The omnibus bill would pay for dangerous research involving “pathogens of pandemic potential” in any “country of concern.”

The more than 4,000-page omnibus spending bill passed by the Senate on Thursday included a provision that some scientists and lawmakers say would have placed new barriers against dangerous virus research that played a role in the origins of the COVID-19 pandemic. may have eaten.

As part of the $1.7 trillion legislation that would add to the $31 trillion national debt, lawmakers would freeze some National Institutes of Health grants for research experiments involving “pathogens of pandemic potential” conducted in foreign countries of “concern.” paid.

The language comes after several GOP senators called on the Biden administration to halt all federally funded functional research into what they say may be responsible for the SARS-CoV-2 virus that causes COVID-19. added.

“Not later than 60 days after the date of enactment of this Act, the Secretary of Health and Human Services shall not fund research conducted by a foreign entity at a facility located in a country of concern related to pandemic potential or biological pathogens. agents or toxins ,” reads page 3354 of the omnibus bill.


Members of the World Health Organization team tasked with investigating the origins of the coronavirus disease visited the Wuhan Institute of Virology in Wuhan, China.
(REUTERS/Thomas Peter)

Sen.

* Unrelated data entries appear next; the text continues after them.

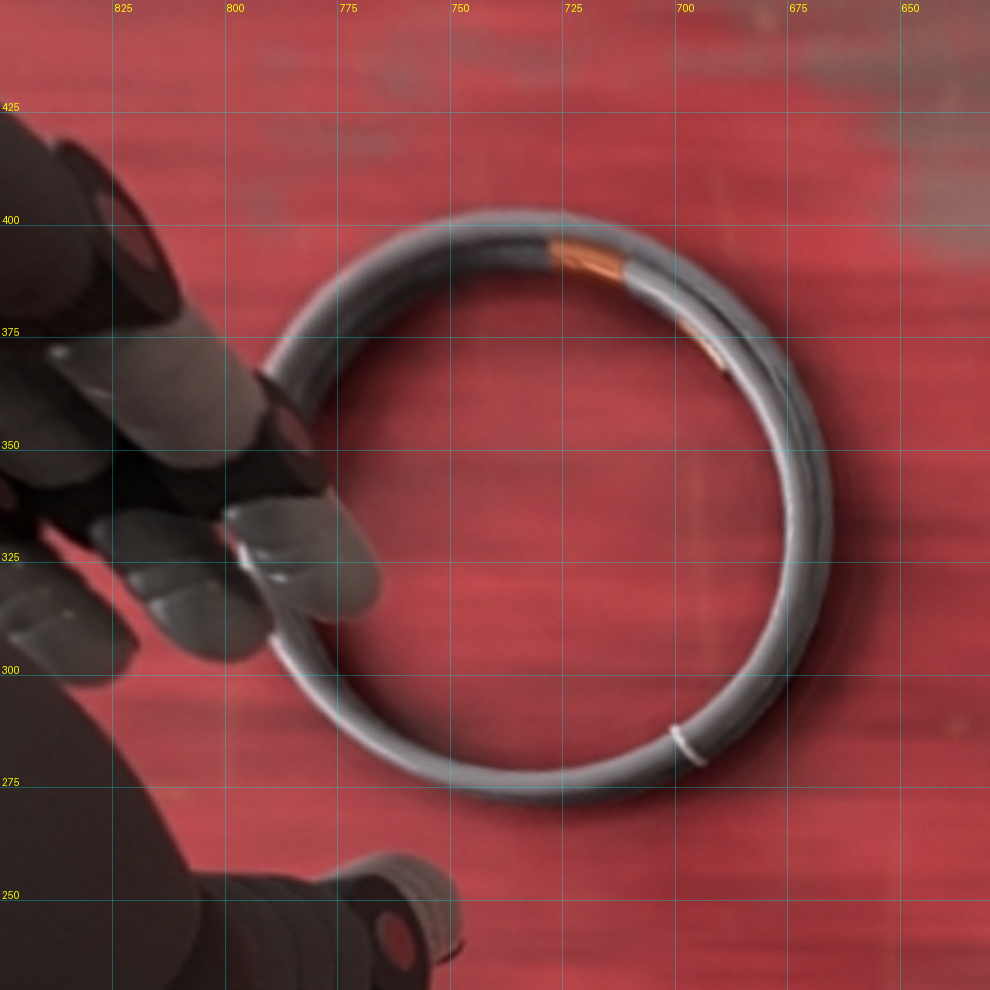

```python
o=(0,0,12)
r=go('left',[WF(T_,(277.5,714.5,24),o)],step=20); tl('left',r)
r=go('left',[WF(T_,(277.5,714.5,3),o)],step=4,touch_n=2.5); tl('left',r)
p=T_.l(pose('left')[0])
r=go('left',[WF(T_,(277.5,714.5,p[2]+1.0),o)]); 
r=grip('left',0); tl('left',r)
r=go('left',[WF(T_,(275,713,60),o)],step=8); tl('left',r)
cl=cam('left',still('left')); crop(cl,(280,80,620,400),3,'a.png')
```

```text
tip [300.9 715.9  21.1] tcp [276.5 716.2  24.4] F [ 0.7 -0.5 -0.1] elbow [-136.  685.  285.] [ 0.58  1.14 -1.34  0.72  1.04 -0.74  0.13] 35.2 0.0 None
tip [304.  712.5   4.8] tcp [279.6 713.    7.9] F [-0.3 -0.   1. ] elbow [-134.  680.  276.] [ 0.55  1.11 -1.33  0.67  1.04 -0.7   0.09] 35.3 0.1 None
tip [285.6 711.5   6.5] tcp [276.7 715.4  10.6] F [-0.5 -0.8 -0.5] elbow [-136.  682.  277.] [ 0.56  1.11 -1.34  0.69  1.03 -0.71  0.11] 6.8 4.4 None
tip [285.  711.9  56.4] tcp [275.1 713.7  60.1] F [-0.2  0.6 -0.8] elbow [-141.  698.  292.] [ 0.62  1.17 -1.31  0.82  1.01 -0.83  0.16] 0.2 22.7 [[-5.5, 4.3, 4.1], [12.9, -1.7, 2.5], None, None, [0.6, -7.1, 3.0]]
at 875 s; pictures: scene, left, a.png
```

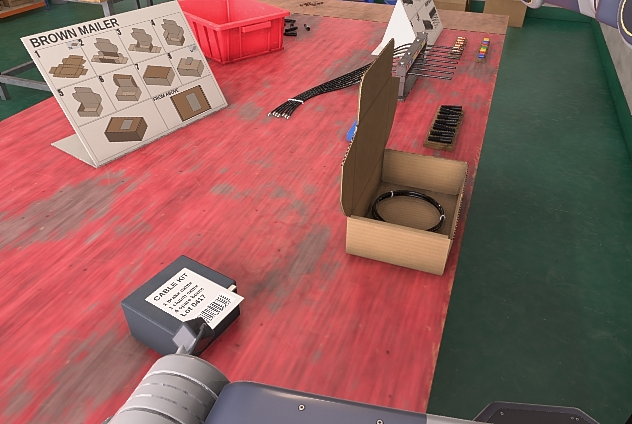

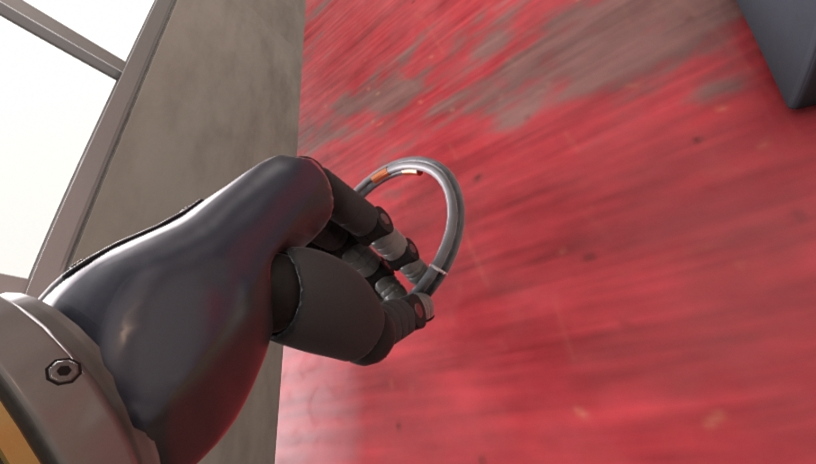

Roger Marshall, R-Kan. One of the Senate Republicans responsible for greater oversight of enhancement research called the measure a good “first step.”

“I’m pleased that these new barriers will help prevent the funding of dangerous research in foreign countries that threatens American taxpayer dollars, this is just the first step, and we need to do more,” Marshall told Fox News.


“We must close policy loopholes by restricting all federal agency funding for hazardous research, including sub-awards, to any country that raises concerns and/or violates the Bioweapons Convention treaty.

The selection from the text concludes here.